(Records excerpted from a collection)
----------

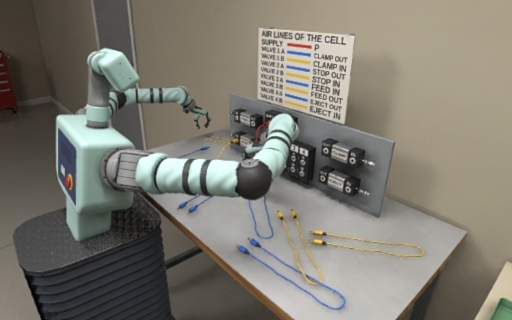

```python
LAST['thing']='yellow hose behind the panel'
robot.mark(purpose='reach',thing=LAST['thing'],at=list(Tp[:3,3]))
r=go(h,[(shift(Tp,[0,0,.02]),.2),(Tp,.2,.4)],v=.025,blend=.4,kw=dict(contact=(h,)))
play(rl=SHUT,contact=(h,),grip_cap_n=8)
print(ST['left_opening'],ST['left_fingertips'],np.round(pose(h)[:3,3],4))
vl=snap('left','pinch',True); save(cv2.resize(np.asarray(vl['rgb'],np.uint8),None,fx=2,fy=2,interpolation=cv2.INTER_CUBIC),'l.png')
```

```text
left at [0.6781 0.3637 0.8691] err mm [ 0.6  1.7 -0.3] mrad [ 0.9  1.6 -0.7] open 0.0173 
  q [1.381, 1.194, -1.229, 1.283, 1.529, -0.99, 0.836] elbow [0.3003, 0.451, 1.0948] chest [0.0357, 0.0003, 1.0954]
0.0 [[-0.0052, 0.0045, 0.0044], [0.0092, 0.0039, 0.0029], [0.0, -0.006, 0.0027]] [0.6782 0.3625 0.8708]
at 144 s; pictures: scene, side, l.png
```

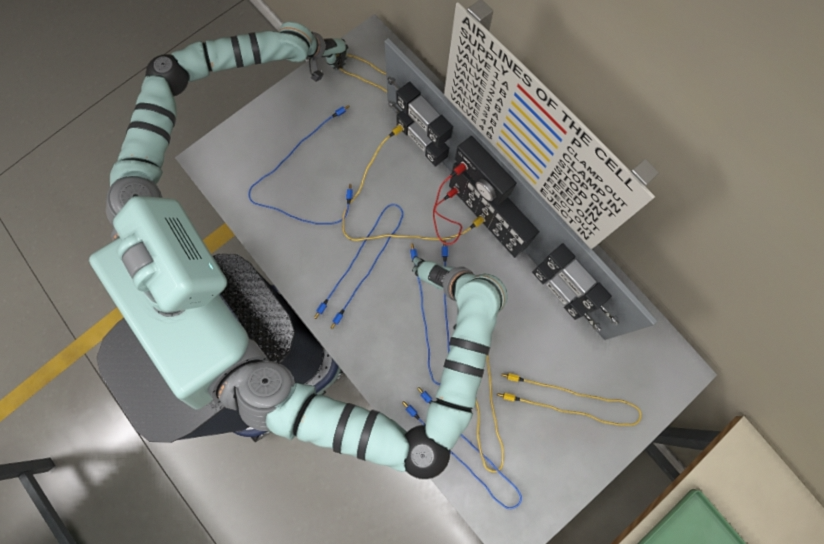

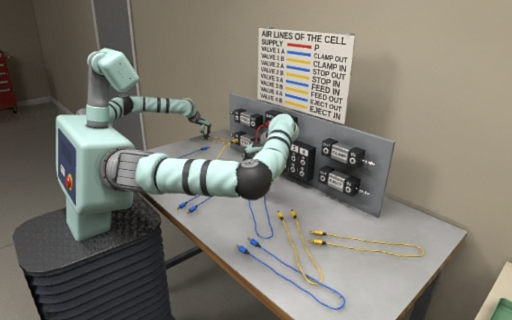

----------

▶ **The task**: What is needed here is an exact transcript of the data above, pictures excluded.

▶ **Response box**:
```python
LAST['thing']='yellow hose behind the panel'
robot.mark(purpose='reach',thing=LAST['thing'],at=list(Tp[:3,3]))
r=go(h,[(shift(Tp,[0,0,.02]),.2),(Tp,.2,.4)],v=.025,blend=.4,kw=dict(contact=(h,)))
play(rl=SHUT,contact=(h,),grip_cap_n=8)
print(ST['left_opening'],ST['left_fingertips'],np.round(pose(h)[:3,3],4))
vl=snap('left','pinch',True); save(cv2.resize(np.asarray(vl['rgb'],np.uint8),None,fx=2,fy=2,interpolation=cv2.INTER_CUBIC),'l.png')
```

```text
left at [0.6781 0.3637 0.8691] err mm [ 0.6  1.7 -0.3] mrad [ 0.9  1.6 -0.7] open 0.0173 
  q [1.381, 1.194, -1.229, 1.283, 1.529, -0.99, 0.836] elbow [0.3003, 0.451, 1.0948] chest [0.0357, 0.0003, 1.0954]
0.0 [[-0.0052, 0.0045, 0.0044], [0.0092, 0.0039, 0.0029], [0.0, -0.006, 0.0027]] [0.6782 0.3625 0.8708]
at 144 s; pictures: scene, side, l.png
```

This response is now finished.